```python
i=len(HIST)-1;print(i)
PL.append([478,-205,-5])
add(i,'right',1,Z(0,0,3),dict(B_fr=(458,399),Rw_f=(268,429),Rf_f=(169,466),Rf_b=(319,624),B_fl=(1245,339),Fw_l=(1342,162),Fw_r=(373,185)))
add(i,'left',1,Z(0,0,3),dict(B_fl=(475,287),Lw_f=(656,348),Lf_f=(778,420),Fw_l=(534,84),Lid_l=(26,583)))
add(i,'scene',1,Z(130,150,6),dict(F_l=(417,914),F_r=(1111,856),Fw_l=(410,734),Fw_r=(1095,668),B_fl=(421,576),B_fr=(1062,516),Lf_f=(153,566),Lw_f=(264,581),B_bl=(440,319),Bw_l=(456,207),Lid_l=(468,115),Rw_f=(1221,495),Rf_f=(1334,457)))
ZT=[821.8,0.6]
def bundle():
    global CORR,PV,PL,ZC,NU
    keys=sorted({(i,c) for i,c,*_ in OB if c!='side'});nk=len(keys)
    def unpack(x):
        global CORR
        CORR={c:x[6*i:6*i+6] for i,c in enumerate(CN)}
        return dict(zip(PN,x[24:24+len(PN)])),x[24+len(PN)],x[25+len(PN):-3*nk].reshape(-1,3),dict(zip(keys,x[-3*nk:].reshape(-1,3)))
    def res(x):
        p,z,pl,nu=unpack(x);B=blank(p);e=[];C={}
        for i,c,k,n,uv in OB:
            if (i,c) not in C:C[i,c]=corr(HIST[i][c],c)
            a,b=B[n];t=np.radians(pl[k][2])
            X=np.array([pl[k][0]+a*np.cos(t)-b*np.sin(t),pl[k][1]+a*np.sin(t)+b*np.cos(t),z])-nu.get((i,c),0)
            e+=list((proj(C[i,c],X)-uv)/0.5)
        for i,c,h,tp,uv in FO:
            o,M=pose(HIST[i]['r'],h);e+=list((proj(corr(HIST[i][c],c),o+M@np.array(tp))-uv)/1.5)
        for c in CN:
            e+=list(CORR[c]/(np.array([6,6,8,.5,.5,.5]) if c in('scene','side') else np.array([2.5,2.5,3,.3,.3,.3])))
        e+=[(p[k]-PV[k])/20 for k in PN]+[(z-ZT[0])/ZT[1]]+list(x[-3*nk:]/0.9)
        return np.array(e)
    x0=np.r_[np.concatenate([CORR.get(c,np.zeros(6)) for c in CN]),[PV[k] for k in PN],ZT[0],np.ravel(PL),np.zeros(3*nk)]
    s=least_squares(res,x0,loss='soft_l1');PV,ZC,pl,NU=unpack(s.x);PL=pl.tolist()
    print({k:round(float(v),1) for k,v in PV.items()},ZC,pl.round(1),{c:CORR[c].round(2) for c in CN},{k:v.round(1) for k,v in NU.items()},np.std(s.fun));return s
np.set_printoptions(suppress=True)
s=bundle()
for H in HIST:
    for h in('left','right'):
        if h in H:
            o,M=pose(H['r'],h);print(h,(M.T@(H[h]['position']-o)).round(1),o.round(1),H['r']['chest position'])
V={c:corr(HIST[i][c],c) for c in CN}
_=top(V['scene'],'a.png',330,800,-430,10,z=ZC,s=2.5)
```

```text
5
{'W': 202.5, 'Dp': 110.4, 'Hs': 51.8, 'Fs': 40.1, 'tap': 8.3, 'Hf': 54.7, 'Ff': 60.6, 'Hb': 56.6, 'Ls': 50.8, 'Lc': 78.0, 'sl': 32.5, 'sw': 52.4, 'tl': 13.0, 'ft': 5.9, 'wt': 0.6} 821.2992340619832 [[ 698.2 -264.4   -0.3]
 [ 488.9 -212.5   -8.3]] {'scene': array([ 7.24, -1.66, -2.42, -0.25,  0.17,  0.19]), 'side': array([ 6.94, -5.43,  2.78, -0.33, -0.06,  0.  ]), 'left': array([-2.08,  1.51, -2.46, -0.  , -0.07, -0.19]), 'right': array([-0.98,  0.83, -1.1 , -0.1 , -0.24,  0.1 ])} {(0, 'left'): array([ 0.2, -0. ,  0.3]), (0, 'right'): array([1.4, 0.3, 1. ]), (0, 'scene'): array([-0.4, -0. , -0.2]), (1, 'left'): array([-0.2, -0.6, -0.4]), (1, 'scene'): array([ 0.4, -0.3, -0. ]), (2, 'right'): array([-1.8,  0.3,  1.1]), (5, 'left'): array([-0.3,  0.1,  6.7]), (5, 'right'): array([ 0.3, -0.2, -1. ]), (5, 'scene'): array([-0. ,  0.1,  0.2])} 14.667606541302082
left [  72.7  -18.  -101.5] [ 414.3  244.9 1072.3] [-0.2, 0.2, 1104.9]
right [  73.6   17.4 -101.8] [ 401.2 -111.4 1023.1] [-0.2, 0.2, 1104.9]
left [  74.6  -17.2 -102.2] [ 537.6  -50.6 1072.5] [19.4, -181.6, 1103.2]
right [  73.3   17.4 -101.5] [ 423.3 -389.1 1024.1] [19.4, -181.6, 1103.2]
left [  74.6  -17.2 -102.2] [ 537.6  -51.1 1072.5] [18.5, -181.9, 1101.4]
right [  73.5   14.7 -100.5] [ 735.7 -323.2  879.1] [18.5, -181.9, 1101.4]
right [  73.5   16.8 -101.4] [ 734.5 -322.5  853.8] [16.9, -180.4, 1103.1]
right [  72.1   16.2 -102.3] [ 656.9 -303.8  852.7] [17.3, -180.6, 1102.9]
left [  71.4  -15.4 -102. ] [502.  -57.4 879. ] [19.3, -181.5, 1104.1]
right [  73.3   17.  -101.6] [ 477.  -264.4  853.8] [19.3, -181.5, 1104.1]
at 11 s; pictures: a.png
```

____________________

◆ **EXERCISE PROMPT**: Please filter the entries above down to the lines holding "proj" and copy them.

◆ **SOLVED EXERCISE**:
            e+=list((proj(C[i,c],X)-uv)/0.5)
            o,M=pose(HIST[i]['r'],h);e+=list((proj(corr(HIST[i][c],c),o+M@np.array(tp))-uv)/1.5)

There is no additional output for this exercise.